Вена лопнула под острием иглы, как спелая вишня, брызнув кровью на цилиндр шприца и на простыню. Старший Папа-Большой-Нос многозначительно хмыкнул. Разумеется, после этого я в его глазах упал ниже уровня городской канализации. Инъекции мы должны проводить в абсолютно стерильном исполнении, желательно безболезненно и не прокалывая кожу, чтобы сам процесс введения лекарственных препаратов приносил удовольствие. И плевать, что у больной зашкаливает АД, а вены уже хрупкие в силу многолетия.
Медленно, легкими толчками поршня, ввожу клофелин. Такое высокое давление нельзя резко снижать.

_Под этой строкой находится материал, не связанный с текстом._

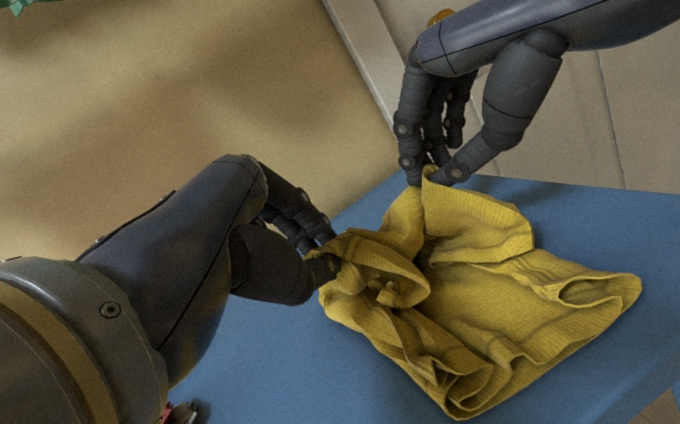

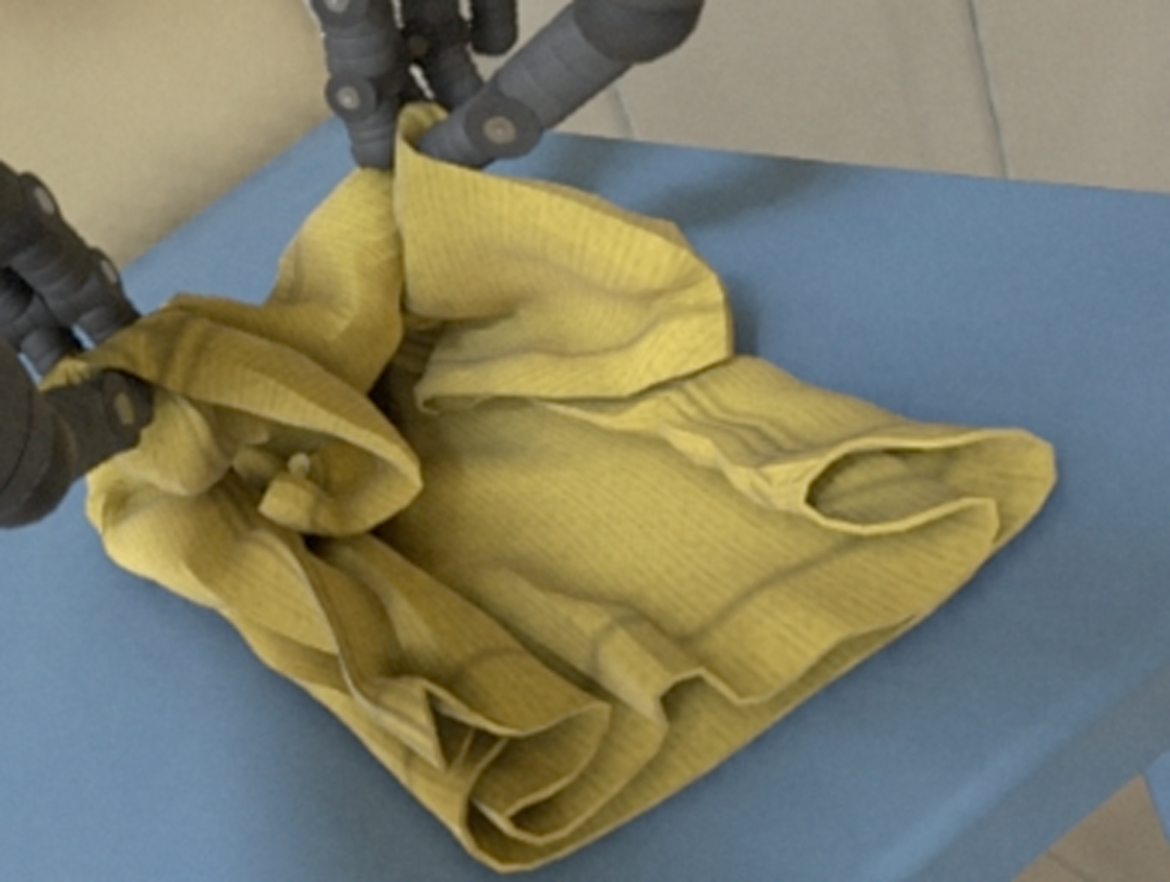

– Что вы ей вкалываете? – резко спрашивает младший.
– Что-то смущает?
– Потому что ваша «Скорая» вечно что-то не то людям втыкает. Как вас только еще не сажают за это!
– Ты медик? – отвечаю я, следя за иглой.
– Какое твое…
– Не медик. Скажи мне, друг, а кем ты работаешь?
– Не твое дело, – огрызается паренек.
– Я спросил что-то оскорбительное?
– Ты много разговариваешь, как я посмотрю!
– Работа такая, – я бросаю в пакет опустевший шприц и быстро присоединяю к введенной в вену игле другой. Из канюли успевает вытечь темно-бордовая капля. – И все-таки?
– Он маляр, – угрожающе произносит старший. – Дома людям красит, в отличие от таких, как…
– … как я, – ласково заканчиваю фразу, начиная вводить дицинон. – Представь, на секунду, братец, такую вот картину – вызываю я тебя, со всеми твоими малярными причиндалами, к себе домой, куда-нибудь в село Сосновку, часа в три ночи, примерно в такую же погоду, для того, чтобы ты мне потолок на кухне побелил. Бесплатно, разумеется. А пока ты, преодолевая зевоту, будешь корячиться с моим потолком, я тебя буду развлекать разговорами, какие твари работают в вашей организации, с тем подтекстом, что ты являешься такой же тварью. Ты как на это отреагируешь?
Стул папаши с грохотом отлетает назад.
– Слышишь, ты, чмошник!
– Зацепило, правда?
– Вы врач? – зло спрашивает старший Офелию.
– Врач, – не спорит та. Она просто на удивление спокойна.
– Тогда объясните своему подчиненному, чтобы варежку захлопывал, когда домой к людям приходит!